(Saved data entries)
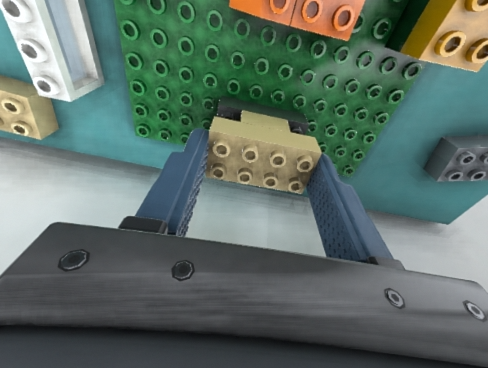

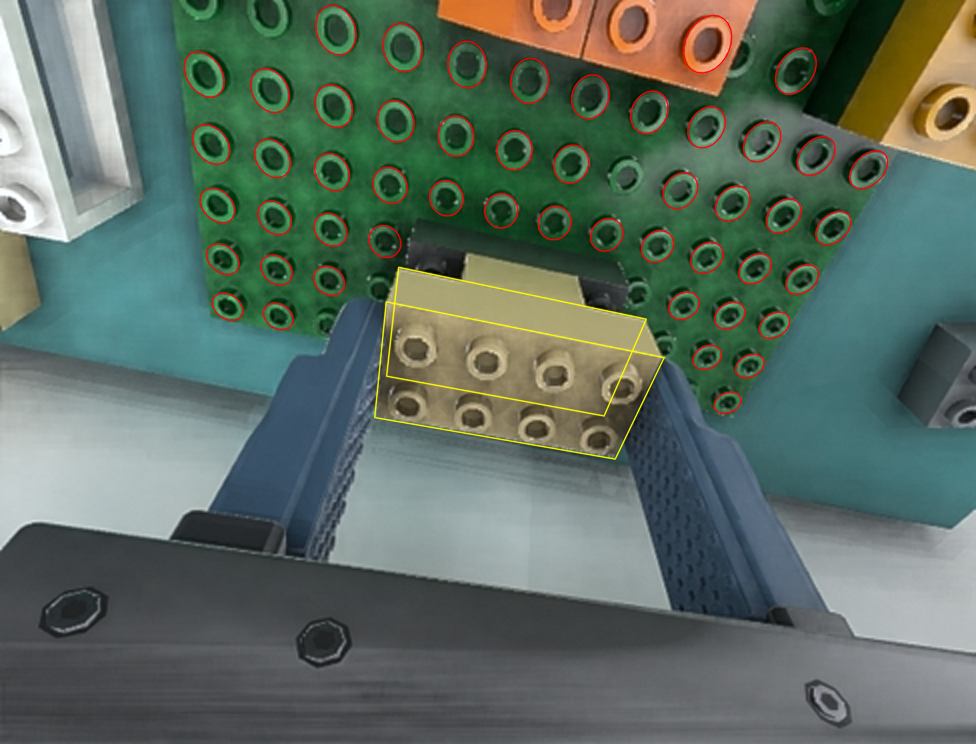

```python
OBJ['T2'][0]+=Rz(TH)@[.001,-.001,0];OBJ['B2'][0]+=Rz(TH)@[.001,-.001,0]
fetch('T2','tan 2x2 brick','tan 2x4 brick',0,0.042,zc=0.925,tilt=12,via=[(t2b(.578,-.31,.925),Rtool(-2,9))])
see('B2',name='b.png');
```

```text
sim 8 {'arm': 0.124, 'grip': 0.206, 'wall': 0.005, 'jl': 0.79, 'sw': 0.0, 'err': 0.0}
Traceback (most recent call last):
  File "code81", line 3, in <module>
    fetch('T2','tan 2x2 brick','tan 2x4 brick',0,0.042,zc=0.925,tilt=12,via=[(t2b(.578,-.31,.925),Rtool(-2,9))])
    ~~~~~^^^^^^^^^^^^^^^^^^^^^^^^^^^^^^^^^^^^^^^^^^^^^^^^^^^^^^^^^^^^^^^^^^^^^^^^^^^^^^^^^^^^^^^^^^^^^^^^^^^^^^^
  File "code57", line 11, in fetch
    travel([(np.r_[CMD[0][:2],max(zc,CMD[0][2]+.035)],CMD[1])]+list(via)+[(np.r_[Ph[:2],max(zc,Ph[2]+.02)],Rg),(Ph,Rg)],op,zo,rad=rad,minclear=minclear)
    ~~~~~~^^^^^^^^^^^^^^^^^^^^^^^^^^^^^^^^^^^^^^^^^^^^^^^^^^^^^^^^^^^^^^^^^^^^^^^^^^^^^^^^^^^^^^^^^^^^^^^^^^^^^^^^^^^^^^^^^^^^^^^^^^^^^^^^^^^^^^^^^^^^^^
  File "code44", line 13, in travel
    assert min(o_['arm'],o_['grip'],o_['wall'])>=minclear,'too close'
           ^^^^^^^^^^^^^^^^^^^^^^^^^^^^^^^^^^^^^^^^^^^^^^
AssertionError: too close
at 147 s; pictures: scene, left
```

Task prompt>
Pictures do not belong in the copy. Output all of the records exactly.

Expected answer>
```python
OBJ['T2'][0]+=Rz(TH)@[.001,-.001,0];OBJ['B2'][0]+=Rz(TH)@[.001,-.001,0]
fetch('T2','tan 2x2 brick','tan 2x4 brick',0,0.042,zc=0.925,tilt=12,via=[(t2b(.578,-.31,.925),Rtool(-2,9))])
see('B2',name='b.png');
```

```text
sim 8 {'arm': 0.124, 'grip': 0.206, 'wall': 0.005, 'jl': 0.79, 'sw': 0.0, 'err': 0.0}
Traceback (most recent call last):
  File "code81", line 3, in <module>
    fetch('T2','tan 2x2 brick','tan 2x4 brick',0,0.042,zc=0.925,tilt=12,via=[(t2b(.578,-.31,.925),Rtool(-2,9))])
    ~~~~~^^^^^^^^^^^^^^^^^^^^^^^^^^^^^^^^^^^^^^^^^^^^^^^^^^^^^^^^^^^^^^^^^^^^^^^^^^^^^^^^^^^^^^^^^^^^^^^^^^^^^^^
  File "code57", line 11, in fetch
    travel([(np.r_[CMD[0][:2],max(zc,CMD[0][2]+.035)],CMD[1])]+list(via)+[(np.r_[Ph[:2],max(zc,Ph[2]+.02)],Rg),(Ph,Rg)],op,zo,rad=rad,minclear=minclear)
    ~~~~~~^^^^^^^^^^^^^^^^^^^^^^^^^^^^^^^^^^^^^^^^^^^^^^^^^^^^^^^^^^^^^^^^^^^^^^^^^^^^^^^^^^^^^^^^^^^^^^^^^^^^^^^^^^^^^^^^^^^^^^^^^^^^^^^^^^^^^^^^^^^^^^
  File "code44", line 13, in travel
    assert min(o_['arm'],o_['grip'],o_['wall'])>=minclear,'too close'
           ^^^^^^^^^^^^^^^^^^^^^^^^^^^^^^^^^^^^^^^^^^^^^^
AssertionError: too close
at 147 s; pictures: scene, left
```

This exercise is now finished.